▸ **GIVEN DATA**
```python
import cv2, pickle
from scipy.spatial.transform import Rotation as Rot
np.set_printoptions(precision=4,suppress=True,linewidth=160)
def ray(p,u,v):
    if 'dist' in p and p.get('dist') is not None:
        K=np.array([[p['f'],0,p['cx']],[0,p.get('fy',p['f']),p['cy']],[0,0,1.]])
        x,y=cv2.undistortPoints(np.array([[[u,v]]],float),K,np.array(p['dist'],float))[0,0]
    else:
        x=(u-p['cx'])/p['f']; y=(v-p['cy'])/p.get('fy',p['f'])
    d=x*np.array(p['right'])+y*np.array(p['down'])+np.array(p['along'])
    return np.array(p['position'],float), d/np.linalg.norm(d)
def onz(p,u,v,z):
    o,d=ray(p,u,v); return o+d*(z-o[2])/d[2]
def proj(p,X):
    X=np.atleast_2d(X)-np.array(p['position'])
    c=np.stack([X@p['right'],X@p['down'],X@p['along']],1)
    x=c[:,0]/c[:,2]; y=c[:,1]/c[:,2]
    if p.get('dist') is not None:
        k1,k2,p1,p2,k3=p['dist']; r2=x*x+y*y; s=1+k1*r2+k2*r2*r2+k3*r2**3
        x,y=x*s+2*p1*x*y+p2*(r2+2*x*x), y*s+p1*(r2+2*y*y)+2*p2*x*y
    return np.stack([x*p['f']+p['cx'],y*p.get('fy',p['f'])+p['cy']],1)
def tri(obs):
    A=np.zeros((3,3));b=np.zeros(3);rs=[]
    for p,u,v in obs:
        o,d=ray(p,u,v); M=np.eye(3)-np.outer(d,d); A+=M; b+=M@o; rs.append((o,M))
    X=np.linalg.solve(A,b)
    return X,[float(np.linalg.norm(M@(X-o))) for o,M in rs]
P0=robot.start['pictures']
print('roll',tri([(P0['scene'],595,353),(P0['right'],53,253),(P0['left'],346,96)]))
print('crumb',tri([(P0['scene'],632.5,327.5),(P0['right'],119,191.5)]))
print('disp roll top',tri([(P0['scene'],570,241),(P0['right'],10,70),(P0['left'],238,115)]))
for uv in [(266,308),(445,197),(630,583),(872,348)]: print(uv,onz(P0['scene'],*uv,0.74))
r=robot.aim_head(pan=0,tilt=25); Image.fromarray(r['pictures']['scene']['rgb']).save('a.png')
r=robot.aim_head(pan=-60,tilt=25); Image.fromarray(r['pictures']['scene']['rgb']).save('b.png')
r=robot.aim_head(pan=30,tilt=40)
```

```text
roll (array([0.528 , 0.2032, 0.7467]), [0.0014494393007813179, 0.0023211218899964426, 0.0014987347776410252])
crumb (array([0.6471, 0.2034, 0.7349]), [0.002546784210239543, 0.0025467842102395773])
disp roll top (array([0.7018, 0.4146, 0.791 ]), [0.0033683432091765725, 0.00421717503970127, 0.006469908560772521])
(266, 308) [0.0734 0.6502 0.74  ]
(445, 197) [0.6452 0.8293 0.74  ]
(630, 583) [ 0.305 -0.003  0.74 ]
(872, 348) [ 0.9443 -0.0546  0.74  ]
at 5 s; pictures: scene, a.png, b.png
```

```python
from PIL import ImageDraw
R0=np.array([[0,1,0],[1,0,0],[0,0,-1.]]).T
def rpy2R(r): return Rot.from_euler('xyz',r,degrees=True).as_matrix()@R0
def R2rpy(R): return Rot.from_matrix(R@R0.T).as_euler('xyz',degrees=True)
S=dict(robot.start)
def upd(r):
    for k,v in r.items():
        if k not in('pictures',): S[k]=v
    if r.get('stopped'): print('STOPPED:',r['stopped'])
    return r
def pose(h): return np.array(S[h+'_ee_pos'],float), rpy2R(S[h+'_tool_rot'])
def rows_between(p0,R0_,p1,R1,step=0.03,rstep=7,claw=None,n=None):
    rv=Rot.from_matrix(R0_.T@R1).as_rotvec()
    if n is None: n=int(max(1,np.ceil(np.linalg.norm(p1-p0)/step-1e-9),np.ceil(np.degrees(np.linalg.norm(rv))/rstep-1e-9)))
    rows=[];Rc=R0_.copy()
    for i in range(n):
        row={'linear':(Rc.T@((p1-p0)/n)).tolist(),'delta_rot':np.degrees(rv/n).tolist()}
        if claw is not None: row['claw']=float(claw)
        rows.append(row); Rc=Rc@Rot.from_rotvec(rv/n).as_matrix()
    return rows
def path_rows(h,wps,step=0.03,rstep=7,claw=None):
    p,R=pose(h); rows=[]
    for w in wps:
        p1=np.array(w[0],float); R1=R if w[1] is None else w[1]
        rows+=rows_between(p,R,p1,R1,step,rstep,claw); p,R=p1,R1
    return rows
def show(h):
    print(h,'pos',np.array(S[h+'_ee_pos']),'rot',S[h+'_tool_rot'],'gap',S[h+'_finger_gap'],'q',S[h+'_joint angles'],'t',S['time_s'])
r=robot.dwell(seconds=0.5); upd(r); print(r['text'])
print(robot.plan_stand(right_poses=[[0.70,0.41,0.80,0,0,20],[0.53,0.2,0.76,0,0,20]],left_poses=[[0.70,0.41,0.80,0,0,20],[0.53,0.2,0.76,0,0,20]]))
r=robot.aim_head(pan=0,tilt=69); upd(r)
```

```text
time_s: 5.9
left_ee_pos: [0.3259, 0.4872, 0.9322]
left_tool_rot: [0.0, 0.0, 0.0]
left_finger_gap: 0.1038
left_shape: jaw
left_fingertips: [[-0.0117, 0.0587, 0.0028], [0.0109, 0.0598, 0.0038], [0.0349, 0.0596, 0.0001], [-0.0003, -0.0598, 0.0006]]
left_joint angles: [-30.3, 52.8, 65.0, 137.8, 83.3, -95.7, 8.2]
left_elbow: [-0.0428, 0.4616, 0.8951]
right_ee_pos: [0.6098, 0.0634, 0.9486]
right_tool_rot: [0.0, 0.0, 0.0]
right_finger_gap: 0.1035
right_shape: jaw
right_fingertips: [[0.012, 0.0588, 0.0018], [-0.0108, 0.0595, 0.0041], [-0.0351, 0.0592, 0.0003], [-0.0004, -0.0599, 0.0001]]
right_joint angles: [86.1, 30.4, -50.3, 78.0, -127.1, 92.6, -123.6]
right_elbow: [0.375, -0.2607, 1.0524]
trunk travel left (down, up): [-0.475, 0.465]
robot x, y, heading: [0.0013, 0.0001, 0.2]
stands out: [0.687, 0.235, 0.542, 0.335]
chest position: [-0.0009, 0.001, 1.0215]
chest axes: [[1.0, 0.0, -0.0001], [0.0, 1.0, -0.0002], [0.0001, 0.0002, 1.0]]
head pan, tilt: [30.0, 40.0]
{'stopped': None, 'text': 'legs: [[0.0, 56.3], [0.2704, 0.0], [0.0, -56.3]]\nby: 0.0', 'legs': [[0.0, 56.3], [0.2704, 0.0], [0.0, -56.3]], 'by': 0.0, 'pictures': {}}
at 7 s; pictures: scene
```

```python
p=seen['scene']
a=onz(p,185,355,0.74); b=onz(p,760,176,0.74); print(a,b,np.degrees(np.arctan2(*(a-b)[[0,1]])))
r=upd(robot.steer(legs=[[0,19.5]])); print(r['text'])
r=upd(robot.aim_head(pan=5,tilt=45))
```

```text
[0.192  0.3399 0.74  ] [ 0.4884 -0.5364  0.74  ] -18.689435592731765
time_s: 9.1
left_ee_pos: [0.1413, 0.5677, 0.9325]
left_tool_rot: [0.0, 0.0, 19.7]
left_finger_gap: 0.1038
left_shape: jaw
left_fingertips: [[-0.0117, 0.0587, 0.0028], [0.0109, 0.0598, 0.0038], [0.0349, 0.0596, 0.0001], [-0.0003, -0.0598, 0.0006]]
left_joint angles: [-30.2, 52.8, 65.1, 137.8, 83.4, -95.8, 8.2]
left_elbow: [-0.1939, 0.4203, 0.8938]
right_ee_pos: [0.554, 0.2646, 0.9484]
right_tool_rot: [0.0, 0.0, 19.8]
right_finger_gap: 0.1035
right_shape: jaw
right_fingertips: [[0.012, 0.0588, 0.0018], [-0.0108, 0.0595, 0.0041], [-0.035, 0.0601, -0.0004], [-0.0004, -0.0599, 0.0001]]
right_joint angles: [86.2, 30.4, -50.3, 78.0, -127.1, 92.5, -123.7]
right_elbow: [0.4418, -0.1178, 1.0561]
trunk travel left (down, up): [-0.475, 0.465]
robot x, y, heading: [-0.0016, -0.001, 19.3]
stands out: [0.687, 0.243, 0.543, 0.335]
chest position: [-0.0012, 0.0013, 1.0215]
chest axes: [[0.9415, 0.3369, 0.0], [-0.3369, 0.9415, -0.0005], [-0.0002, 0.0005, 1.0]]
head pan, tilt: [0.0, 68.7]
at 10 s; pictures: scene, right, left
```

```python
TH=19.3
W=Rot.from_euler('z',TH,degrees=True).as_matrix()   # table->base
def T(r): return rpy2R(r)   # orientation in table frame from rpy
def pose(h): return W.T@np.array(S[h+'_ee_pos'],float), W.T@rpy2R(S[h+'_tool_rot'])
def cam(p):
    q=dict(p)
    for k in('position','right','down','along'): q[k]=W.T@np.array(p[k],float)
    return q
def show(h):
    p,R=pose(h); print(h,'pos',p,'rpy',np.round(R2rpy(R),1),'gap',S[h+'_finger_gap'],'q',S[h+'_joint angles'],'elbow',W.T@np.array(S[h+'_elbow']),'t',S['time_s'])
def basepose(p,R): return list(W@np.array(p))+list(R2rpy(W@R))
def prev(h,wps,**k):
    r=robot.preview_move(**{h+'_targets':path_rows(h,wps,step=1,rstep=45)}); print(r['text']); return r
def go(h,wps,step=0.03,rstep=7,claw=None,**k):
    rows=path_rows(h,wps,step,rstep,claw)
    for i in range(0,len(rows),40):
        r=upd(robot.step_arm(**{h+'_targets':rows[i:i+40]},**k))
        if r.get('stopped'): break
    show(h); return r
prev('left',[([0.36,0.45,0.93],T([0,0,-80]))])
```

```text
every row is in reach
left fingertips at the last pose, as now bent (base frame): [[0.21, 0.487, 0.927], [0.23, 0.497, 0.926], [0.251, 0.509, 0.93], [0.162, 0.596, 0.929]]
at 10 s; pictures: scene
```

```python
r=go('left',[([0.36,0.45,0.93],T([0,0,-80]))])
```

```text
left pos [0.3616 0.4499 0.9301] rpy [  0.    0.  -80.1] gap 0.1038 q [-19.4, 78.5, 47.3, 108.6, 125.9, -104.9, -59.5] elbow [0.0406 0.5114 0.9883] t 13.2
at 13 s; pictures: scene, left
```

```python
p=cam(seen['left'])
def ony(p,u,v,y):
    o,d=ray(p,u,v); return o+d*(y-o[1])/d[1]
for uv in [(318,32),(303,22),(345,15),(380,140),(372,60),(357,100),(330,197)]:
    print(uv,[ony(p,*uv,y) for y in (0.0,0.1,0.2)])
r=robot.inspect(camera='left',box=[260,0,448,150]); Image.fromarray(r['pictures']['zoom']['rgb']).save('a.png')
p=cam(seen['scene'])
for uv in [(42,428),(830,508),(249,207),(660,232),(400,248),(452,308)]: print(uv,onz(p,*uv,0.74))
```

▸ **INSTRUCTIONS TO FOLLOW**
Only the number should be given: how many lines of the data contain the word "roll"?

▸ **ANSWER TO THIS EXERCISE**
4